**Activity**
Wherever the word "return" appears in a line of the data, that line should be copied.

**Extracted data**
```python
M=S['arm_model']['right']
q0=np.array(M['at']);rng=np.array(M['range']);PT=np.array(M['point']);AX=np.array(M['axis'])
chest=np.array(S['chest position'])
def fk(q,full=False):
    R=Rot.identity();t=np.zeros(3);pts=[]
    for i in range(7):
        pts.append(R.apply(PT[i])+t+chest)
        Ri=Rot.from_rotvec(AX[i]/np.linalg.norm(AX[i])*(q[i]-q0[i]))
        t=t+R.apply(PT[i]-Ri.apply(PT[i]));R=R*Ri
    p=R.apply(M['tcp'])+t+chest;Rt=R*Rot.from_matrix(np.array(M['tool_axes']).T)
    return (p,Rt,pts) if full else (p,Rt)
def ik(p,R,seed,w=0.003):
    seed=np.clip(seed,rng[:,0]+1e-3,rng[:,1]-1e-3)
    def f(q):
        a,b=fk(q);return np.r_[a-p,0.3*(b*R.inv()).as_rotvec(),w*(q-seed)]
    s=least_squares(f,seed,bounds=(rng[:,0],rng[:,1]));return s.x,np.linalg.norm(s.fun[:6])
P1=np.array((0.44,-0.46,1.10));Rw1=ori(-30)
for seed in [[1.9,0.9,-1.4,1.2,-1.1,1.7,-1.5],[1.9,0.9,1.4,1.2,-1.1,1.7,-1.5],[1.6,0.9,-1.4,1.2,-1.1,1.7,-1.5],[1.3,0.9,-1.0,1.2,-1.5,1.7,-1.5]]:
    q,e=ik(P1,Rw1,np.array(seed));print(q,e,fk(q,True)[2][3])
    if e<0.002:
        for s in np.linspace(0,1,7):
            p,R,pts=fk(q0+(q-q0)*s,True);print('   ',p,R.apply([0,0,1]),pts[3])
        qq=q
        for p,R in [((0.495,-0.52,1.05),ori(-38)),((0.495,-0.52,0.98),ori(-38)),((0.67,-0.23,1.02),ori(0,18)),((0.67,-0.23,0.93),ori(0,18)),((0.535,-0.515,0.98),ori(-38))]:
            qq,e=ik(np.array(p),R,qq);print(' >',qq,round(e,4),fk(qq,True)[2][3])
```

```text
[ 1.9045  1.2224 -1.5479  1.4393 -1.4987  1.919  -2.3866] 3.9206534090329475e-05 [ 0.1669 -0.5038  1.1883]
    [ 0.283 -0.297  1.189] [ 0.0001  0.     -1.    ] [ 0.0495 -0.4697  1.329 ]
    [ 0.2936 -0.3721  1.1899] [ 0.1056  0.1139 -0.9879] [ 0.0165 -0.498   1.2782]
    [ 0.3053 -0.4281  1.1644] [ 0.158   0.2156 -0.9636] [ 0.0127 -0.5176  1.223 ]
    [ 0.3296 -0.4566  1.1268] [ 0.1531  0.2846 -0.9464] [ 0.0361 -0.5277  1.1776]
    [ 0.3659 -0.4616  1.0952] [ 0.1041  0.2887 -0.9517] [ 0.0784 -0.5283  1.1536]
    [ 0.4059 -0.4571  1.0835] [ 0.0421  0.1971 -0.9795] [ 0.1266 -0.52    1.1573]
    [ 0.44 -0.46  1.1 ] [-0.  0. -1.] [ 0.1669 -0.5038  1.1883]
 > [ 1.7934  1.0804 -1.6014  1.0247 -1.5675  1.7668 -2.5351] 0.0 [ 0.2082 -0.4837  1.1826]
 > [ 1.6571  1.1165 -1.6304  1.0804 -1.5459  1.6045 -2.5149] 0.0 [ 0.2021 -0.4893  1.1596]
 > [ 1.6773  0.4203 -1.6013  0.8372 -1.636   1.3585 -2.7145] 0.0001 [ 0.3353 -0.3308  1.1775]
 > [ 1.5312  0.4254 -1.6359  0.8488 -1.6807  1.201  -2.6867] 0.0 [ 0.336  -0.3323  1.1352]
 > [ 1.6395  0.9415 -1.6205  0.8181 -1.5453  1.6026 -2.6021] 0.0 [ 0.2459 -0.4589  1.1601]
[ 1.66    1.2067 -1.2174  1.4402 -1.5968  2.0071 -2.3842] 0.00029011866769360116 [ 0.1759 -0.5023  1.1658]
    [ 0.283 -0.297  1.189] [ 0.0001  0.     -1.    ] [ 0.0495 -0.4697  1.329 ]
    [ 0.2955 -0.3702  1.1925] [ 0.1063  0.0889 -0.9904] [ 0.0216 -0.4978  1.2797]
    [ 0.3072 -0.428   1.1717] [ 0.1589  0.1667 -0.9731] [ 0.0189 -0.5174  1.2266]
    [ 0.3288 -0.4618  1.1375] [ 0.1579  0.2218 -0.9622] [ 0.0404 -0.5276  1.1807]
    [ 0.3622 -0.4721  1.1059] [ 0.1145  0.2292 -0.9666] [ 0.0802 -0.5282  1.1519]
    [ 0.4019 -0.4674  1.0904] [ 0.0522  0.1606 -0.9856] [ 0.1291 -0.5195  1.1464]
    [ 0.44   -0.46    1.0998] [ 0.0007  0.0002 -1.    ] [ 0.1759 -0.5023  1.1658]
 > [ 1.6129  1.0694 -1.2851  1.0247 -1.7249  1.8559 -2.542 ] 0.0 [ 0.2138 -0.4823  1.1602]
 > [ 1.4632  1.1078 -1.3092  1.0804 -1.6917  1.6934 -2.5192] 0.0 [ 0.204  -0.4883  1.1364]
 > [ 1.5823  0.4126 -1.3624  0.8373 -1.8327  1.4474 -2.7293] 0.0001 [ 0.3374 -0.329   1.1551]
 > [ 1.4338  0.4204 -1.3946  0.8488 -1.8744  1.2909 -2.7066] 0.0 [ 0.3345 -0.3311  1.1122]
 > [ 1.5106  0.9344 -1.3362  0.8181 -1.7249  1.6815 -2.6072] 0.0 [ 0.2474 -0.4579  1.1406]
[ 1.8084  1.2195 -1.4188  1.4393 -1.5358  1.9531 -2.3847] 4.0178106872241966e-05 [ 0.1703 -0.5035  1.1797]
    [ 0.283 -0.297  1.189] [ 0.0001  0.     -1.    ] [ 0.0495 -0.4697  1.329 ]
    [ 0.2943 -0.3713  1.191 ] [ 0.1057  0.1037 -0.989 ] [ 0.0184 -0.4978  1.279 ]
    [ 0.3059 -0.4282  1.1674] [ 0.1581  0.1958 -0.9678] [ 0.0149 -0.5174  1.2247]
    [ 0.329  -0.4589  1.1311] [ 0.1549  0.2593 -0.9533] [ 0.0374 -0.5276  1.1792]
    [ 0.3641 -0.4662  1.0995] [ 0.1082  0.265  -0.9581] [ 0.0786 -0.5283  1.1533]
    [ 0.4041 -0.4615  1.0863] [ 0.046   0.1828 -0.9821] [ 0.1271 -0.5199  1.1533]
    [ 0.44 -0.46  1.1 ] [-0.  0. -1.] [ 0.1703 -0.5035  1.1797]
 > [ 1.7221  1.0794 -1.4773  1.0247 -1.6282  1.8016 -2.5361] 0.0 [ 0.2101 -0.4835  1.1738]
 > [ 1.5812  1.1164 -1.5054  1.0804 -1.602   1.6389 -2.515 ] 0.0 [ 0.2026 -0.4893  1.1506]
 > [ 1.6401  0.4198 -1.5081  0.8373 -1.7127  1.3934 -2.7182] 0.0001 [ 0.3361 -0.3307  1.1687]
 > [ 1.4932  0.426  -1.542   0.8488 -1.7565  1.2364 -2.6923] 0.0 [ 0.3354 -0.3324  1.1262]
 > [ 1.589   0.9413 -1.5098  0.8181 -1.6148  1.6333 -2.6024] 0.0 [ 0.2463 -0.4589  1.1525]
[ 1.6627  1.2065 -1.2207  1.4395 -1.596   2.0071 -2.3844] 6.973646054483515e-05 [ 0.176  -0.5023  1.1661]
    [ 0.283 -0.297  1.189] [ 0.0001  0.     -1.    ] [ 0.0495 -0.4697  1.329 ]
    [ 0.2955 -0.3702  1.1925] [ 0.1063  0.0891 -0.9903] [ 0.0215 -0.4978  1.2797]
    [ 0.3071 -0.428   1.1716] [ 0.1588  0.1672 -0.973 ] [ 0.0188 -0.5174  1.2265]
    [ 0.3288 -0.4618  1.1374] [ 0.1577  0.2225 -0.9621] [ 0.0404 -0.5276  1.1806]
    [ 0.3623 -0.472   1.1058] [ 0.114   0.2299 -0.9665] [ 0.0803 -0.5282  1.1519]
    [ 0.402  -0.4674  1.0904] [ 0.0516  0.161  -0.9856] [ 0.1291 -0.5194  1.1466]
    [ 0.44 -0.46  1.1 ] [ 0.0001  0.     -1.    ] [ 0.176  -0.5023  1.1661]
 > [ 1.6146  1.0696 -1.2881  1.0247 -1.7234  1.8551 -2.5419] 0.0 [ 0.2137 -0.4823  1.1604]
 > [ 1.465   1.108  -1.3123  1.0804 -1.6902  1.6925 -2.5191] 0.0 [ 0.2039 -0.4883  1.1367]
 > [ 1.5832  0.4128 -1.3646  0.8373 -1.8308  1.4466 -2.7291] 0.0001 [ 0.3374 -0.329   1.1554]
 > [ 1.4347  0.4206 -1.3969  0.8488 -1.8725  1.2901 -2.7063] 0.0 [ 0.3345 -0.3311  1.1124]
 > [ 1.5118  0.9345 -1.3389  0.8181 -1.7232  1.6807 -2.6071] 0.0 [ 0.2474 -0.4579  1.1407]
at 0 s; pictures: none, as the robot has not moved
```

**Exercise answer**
    return (p,Rt,pts) if full else (p,Rt)
        a,b=fk(q);return np.r_[a-p,0.3*(b*R.inv()).as_rotvec(),w*(q-seed)]
    s=least_squares(f,seed,bounds=(rng[:,0],rng[:,1]));return s.x,np.linalg.norm(s.fun[:6])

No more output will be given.